"I am excessively slothful, and wonderfully industrious — by fits. There are epochs when any kind of mental exercise is torture, and when nothing yields me pleasure but solitary communion with the “mountains & the woods”—the “altars” of Byron. I have thus rambled and dreamed away whole months, and awake, at last, to a sort of mania for composition. Then I scribble all day, and read all night, so long as the disease endures." - Edgar Allan PoeThat's a nice echo of my posting from two years ago titled "Creating a Vacuum to Leech Out Eurekas":
Creativity requires space. You don't tighten your belt to foster your best creativity, you loosen it. You don't bear down, you dilate.

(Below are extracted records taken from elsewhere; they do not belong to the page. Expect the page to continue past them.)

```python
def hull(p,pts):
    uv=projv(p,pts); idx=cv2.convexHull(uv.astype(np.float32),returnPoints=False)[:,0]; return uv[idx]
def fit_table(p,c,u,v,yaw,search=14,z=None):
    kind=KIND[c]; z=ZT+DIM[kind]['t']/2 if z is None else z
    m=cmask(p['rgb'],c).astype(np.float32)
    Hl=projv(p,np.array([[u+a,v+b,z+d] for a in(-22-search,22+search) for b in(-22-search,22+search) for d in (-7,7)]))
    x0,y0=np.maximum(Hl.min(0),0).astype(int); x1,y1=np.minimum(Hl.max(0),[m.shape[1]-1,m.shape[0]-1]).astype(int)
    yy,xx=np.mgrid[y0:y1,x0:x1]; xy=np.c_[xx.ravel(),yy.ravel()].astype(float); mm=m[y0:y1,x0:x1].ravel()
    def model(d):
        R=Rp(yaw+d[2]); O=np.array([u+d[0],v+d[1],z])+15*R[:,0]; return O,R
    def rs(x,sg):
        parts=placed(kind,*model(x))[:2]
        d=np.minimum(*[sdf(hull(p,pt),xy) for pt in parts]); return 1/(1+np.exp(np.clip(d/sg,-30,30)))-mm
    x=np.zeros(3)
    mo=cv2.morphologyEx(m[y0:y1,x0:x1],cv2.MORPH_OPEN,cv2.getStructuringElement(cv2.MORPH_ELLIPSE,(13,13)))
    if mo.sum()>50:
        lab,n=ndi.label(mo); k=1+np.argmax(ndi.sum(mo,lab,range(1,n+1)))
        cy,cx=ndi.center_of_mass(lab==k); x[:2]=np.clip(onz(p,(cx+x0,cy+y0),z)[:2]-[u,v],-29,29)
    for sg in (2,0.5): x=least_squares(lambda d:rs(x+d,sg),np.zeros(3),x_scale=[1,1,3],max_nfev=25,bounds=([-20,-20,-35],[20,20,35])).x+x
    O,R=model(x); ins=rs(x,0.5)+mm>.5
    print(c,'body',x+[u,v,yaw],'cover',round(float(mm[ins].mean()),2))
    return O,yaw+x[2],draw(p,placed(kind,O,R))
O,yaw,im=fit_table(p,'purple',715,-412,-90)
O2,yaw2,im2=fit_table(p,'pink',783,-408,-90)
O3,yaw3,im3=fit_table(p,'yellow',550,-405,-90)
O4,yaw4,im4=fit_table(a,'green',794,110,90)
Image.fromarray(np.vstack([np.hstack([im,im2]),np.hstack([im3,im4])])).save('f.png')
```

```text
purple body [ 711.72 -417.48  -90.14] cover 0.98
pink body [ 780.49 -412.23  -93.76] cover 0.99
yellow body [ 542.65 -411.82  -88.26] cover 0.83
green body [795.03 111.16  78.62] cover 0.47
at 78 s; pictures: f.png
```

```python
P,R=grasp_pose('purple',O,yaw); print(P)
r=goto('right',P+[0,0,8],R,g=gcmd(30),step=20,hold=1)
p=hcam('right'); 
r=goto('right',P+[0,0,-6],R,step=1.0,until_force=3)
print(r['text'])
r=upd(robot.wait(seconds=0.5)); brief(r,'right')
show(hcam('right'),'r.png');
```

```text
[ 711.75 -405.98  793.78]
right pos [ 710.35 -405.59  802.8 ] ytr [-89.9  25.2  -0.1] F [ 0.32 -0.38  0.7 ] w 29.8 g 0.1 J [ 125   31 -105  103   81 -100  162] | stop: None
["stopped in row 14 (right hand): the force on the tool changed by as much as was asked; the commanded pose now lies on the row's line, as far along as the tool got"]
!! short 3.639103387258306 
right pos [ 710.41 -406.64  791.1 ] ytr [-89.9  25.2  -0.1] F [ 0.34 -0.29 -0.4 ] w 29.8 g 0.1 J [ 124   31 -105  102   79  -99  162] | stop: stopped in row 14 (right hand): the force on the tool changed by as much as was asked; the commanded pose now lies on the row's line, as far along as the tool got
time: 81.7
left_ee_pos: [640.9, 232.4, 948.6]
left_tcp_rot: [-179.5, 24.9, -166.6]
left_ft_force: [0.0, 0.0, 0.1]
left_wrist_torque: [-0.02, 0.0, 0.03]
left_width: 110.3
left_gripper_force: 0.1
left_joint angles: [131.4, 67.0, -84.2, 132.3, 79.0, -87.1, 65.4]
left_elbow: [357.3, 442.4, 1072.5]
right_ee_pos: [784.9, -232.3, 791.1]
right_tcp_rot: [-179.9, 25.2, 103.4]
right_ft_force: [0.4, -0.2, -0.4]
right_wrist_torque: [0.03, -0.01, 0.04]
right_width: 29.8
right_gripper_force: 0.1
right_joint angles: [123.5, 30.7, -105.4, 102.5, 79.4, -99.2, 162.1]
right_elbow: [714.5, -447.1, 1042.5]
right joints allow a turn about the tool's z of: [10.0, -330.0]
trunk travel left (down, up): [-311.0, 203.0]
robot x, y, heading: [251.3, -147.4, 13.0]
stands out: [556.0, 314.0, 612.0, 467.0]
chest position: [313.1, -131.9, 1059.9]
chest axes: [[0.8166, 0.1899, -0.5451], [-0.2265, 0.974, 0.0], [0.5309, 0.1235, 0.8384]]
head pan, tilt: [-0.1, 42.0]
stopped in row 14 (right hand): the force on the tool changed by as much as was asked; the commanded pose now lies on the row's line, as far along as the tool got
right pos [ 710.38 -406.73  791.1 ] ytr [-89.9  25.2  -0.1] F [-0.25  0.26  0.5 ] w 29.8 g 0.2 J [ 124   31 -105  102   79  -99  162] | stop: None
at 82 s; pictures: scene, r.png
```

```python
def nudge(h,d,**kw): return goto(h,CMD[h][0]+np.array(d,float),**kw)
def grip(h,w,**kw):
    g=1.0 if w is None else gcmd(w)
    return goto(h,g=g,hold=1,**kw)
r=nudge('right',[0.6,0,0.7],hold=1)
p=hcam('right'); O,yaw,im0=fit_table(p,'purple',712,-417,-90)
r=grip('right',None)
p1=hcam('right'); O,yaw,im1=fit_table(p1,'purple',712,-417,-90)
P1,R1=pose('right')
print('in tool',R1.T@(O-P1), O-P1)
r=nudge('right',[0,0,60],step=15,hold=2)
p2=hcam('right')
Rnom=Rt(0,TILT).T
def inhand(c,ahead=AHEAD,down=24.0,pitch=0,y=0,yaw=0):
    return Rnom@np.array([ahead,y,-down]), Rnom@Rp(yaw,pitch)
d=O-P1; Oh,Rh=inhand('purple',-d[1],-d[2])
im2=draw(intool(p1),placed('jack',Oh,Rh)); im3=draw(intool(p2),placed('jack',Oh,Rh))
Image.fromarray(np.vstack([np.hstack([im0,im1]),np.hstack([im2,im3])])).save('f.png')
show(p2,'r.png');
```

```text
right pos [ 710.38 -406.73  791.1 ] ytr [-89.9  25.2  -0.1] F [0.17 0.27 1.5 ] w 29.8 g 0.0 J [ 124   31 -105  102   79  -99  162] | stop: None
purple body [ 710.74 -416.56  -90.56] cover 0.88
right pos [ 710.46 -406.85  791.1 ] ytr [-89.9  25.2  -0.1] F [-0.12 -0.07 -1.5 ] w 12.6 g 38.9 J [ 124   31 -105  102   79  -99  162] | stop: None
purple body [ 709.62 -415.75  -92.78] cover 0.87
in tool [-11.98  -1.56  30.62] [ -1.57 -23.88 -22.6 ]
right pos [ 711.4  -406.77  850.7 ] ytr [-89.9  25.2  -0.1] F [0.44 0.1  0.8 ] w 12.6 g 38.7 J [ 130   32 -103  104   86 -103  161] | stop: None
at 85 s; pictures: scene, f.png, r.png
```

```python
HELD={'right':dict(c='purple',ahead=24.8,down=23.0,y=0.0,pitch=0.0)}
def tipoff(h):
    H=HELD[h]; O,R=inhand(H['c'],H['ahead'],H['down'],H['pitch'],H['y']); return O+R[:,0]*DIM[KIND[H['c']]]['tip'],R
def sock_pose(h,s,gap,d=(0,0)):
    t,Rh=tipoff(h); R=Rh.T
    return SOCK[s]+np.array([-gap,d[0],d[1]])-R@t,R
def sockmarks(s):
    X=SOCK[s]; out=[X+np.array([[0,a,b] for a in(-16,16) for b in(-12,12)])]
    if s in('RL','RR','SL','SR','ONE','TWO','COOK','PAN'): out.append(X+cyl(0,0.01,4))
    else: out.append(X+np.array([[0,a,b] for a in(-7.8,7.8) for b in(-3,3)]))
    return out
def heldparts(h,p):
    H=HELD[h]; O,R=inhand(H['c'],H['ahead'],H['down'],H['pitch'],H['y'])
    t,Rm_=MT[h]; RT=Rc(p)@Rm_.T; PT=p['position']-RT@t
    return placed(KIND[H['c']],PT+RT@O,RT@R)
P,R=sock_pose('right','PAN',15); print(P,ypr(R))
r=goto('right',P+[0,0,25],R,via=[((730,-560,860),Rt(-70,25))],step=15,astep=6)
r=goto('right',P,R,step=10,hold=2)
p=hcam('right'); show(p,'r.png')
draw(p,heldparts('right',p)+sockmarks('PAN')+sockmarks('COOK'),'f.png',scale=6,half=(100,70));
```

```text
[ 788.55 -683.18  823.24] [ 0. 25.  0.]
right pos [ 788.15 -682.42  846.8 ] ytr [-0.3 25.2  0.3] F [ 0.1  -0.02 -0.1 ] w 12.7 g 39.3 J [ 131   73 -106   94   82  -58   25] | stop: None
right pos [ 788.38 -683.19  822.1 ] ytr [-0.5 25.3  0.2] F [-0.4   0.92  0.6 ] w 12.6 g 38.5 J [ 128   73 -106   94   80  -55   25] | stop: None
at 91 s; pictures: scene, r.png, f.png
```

If you were to observe me, you'd think I was the biggest slacker in the world. When not in mid-project (actually executing the things I've dreamed up), I spend an awful lot of time sitting around, watching TV, ruminating, hanging out, not doing anything productive. This used to mortify me. I figured I was lazy, shiftless, and broken. I've constantly worried about wasting my life. It's been a huge source of shame since early childhood. But at a certain point I turned around, looked back, and noticed, to my surprise, that I'd actually accomplished stuff, and developed a range of skills, even in my seeming sloth. Magically, stuff got done!
I know now that it's easily explained: creativity is fostered by loosening the belt, by making space for epiphanies. An awful lot can get done via relentless hard work (and I eventually learned how to knuckle down into that in order to execute my ideas), but creativity is a different animal, and it looks lazy.